Between 2020 and 2021, Keaney said his construction costs went up $100,000 per home. Nationally, prices for building materials have shot up 35.6% from the start of the pandemic through April 2022, as a surge in demand and delays led to shortages in supplies, according to the National Association of Home Builders.

And with land values that have more than doubled since before the pandemic, it is hard to find space to purchase, Keaney said.

On South Vernon Avenue down the street from 43 Green, Keaney is building five townhomes on a site that for decades housed a vacant building. Once they are completed in a few months, they’ll likely sell in the mid- to upper $700,000 range, according to Browne, the @properties agent.

The National Association of Home Builders released data Feb. 9 showing housing affordability — measured by the percentage of families earning the U.S. median income of $90,000 who could afford to buy a home — reached its lowest point since the organization started tracking the data consistently in 2012.

Rents have also gone up. In 60653, one of the primary Bronzeville ZIP codes, rents have steadily increased for years, with typical rents hovering in the $1,400s in 2020 for all housing types and now at nearly $1,700, according to a Zillow index analyzing census data on housing stock in the region and current rental listings.

Neighbors look to the future

Bronzeville homeowners and residents worry about the future of affordability and sense of community in the neighborhood.

Dhyia Thompson-Phillips is a consultant and daughter of famous Bronzeville jazz musician Malachi Thompson. She lived in and rented out her condo in Bronzeville for around 10 years starting in 2007 and has owned a single-family home since summer 2020.

Her condo was built during the days of shoddy construction, she said. This time, Thompson-Phillips is thrilled with her newly constructed, five-bedroom home from a builder who she said typically builds in Lincoln Park.

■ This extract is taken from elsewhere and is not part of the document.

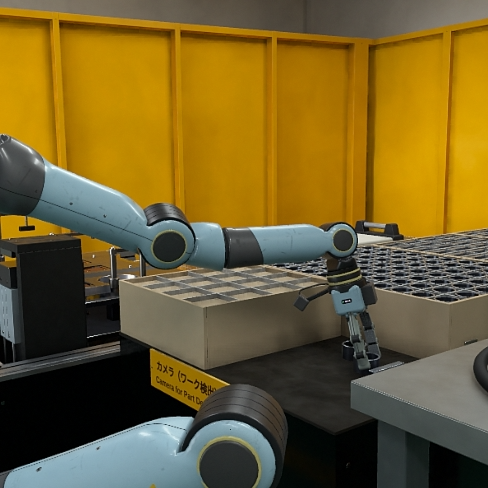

After a tough trek through the pandemic housing market boom, Thompson-Phillips, 44, said she and her husband bought their house for around $689,000 before seeing their neighbors pay $825,000 for a similar house next door around a year and a half later.

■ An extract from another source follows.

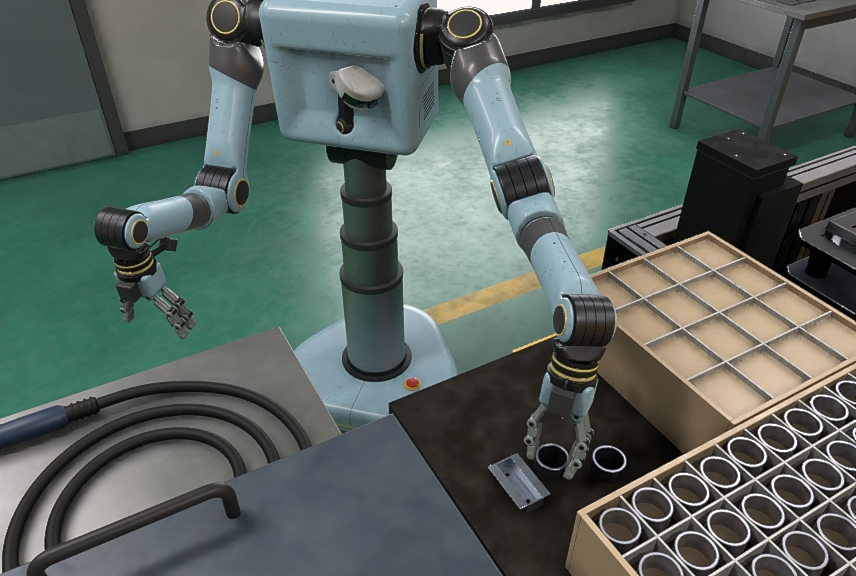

Thompson-Phillips came to Bronzeville not only because she grew up spending time in the neighborhood with her father, but also because of the location, with its close proximity to the lake, expressways, downtown and Hyde Park.

“I think a lot of people who bought here are really committed to that vision of what it could be in the future,” Thompson-Phillips said.

She hopes new construction will bring more commercial development and basic amenities such as grocery stores in the near future so that the neighborhood is more like what she saw in 2007, and so that there is less crime.

“There is not enough to bring the community together,” Thompson-Phillips said. “You have working folks and middle class and upper class, and we are all neighbors, but I just wish there were more things that brought us together to anchor us as a community.”

Thompson-Phillips is neighbors with Harris, the resident whose rising property taxes may force her to move. Harris, who retired in 2018 from the state’s Department of Children and Family Services after more than 32 years, said she loves Bronzeville for its convenient access to the lake and 24-hour bus lines.

But financial worries loom. Harris said that while she could look for work again, she suffered an aneurysm and has to take care of her health. She also said she had negative experiences with renters during the pandemic and won’t rent out her second unit to strangers to supplement her fixed income.

Harris lost her last three property tax appeals and is in the process of scheduling an in-person hearing. If all else fails and she’s forced to move, having an @properties office in Bronzeville offers a silver lining, she said.

“The good thing about it is if I am forced to sell, they will make it affordable for me to go somewhere else,” Harris said.